The concatenation of two lists is to be performed on $O(1)$ time. Which of the following implementations of a list should be used?

  1. Singly linked list

  2. Doubly linked list

  3. Circular doubly linked list

  4. Array implementation of list

asked in DS by Veteran (52k points)
edited by | 4.5k views
the biggest advantage of the circular doubly linked list is that to reach to the last element we need not have to traverse the whole linked list, we can reach to the last element by using the prev pointer of the head in O(1) time, as it's circular.
Is it possible to concatenate using Circular Single Linked List in O(1) time?

@Harshada No, because in a circular single linked list, the last node points to the first node, but the first node does not point to the last node, so we have to traverse the entire linked list to reach the last node in O(n) time.

5 Answers

+21 votes
Best answer

Option C ( Circular Doubly linked List)

Analyze below Code which is $O(1)$

Suppose List1's first element is pointed by pointer $p1$ 

And List2's first element is pointed by $p2$

And tmp is a temporary pointer of node type.

p1->prev->next = p2 ;

tmp= p2-> prev ;

p2-> prev= p1-> prev ;

p1-> prev = tmp-> next ;

tmp -> next = p1

Option A&B of linked list are  not possible in $O(1)$. Bcz they cant find out rear element without doing linear  traversal.

For Option  D. Array implementation it requires $O(n1+n2)$ Copy operation where $n1$ represents size of List1.

answered by Boss (23.4k points) 1 flag:
✌ Edit necessary (chauhansunil20th “p1-> prev = tmp-> next ; is not correct, it should be p1-> prev = tmp;”)

edited by
Circular doubly linked list  not doubly linked list
Thanks. That was a typo.

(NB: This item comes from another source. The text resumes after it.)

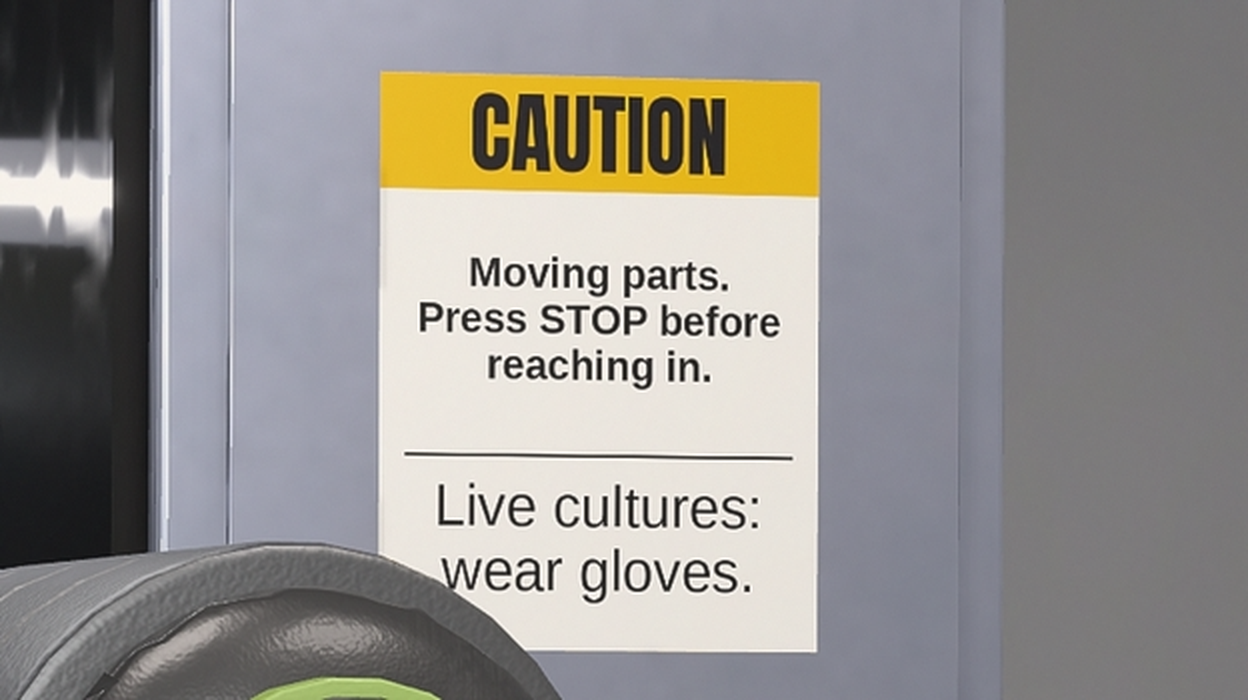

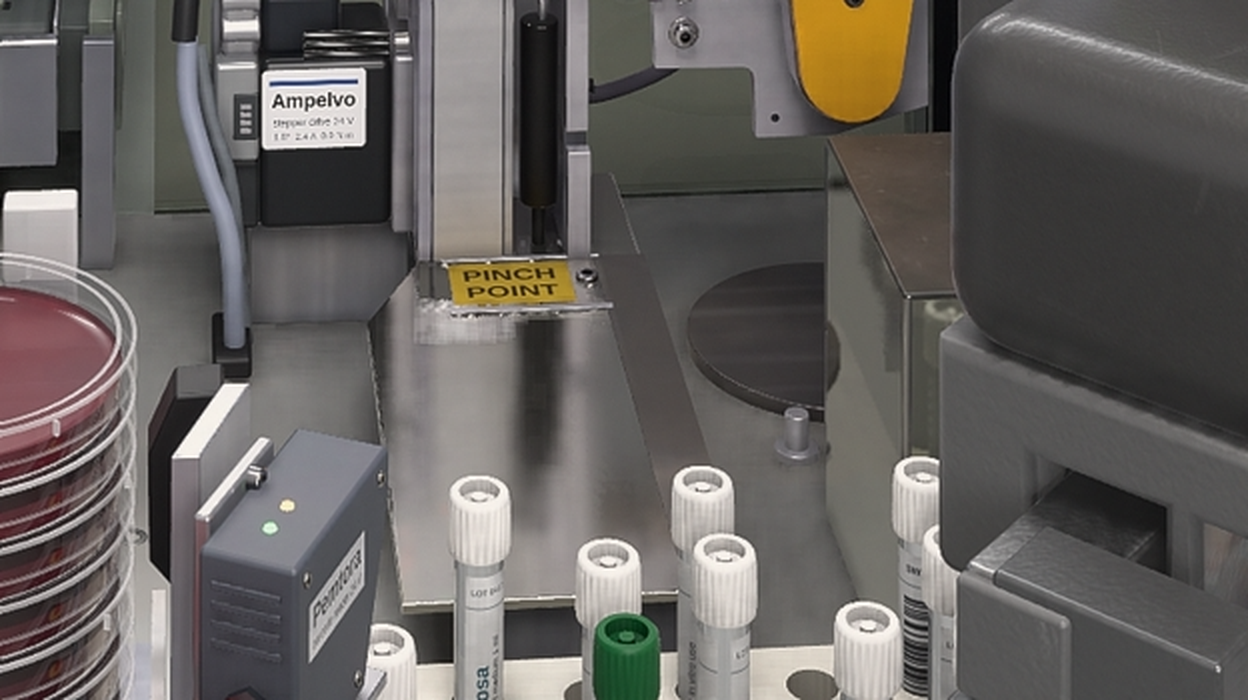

Now Corrected.
in 4th line of the code there should be

p1--->prev = temp;

is it correct?
why is p1->prev = temp -> next?

isn't temp->next pointing to p2?

so won't it be p1-> prev = temp?

(I think temp points to the last node of the second list )
+37 votes
A) & B) Here it is not possble to do it in O(1) , unless we have pointer to end of one list. As we have not given that pointer, A & B are not option.

D) It is not possible to do here in O(1), because we will need to allocate memory for bigger array to hold both list & Copy it.

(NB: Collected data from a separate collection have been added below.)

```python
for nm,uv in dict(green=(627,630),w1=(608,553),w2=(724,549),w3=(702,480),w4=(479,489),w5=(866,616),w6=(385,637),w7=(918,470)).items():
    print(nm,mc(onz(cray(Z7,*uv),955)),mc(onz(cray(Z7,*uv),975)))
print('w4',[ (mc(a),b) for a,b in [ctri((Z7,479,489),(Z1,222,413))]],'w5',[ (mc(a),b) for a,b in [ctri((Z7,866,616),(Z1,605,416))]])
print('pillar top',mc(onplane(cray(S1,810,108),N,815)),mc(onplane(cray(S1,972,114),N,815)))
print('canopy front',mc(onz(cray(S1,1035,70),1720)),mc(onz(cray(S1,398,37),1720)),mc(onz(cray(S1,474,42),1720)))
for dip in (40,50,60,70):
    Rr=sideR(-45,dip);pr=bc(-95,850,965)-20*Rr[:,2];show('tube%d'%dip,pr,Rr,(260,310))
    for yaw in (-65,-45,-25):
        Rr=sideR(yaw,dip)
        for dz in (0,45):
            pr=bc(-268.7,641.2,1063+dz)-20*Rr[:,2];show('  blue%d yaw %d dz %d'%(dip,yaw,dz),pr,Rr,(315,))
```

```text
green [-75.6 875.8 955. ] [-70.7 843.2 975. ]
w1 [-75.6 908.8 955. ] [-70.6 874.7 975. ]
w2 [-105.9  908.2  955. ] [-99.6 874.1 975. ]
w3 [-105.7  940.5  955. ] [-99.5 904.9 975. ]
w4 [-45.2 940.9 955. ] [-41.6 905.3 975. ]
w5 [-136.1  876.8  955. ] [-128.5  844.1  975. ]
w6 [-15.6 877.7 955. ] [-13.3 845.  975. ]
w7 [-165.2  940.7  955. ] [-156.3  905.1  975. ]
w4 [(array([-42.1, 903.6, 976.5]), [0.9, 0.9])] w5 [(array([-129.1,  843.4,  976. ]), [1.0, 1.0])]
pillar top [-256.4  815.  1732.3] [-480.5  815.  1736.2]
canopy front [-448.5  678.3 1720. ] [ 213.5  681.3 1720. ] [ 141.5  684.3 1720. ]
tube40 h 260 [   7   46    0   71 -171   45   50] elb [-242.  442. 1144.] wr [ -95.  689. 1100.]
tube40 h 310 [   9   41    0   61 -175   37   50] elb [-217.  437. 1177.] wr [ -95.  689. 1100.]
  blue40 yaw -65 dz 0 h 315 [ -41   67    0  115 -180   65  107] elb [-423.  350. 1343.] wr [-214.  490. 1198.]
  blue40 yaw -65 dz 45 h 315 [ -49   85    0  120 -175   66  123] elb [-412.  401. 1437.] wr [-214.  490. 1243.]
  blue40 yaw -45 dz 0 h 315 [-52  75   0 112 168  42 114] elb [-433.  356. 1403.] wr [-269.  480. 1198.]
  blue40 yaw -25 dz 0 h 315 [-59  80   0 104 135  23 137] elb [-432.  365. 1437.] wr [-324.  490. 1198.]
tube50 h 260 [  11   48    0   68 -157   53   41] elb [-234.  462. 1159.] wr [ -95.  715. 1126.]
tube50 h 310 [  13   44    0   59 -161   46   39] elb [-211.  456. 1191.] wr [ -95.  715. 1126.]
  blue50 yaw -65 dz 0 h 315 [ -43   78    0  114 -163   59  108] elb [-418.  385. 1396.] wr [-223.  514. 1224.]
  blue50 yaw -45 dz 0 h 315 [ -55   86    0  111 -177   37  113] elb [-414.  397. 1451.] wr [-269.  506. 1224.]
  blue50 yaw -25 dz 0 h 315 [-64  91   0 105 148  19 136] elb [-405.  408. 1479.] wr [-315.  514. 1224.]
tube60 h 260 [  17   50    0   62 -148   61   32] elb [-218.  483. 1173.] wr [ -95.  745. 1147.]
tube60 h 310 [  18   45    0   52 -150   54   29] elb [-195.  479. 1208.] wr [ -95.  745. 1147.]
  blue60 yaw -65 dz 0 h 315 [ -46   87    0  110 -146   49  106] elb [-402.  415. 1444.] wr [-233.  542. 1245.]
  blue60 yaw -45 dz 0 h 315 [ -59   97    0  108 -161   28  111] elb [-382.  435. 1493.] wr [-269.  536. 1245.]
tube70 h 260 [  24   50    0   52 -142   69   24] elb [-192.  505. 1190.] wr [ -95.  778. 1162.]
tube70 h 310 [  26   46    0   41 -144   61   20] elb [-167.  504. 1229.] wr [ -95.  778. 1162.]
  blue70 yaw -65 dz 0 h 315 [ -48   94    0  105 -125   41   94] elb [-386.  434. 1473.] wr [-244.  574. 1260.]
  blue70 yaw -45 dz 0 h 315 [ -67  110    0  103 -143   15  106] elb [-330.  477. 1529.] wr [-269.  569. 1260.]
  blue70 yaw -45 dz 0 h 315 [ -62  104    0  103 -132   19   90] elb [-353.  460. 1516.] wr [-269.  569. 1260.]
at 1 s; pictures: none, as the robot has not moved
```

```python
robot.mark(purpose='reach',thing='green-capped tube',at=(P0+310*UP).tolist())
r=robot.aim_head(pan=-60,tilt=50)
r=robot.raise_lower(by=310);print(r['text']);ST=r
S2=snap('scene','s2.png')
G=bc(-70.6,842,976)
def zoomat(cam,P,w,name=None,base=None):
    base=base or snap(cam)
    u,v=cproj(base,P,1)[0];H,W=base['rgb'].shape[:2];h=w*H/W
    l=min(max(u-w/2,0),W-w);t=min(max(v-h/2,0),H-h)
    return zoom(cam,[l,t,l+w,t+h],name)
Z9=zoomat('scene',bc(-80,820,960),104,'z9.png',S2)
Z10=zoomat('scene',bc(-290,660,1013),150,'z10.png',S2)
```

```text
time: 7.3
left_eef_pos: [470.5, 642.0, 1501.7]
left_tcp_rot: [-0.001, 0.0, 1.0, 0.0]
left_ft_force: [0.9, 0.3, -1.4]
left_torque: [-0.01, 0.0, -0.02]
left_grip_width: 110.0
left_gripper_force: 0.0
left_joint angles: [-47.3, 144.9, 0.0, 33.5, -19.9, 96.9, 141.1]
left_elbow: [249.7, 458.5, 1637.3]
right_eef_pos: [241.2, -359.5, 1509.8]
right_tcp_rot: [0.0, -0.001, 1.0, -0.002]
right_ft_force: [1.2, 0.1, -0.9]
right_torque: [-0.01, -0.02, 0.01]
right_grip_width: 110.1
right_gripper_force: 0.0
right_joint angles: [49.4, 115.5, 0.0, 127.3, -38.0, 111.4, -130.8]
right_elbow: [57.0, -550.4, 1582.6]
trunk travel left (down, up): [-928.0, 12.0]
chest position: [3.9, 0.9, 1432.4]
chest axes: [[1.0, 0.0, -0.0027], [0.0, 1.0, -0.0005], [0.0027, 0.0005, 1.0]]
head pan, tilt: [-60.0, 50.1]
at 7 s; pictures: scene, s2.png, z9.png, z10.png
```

C) It is possible in O(1) as we can break list at any location & connect it anywhere. We don't need to traverse to end of anything here !
answered by Boss (41k points)
Your answers are always easy to understand and to the point! Thanks :)
+9 votes
Answer is C. Since in all other options except the circular doubly linked list, we need to traverse the list to reach its end to attach the second list.
answered by (417 points)
+6 votes

Image result for circular doubly linked list

Simply Option C is right

answered by Boss (10.5k points)
+4 votes
answered by Loyal (5.6k points)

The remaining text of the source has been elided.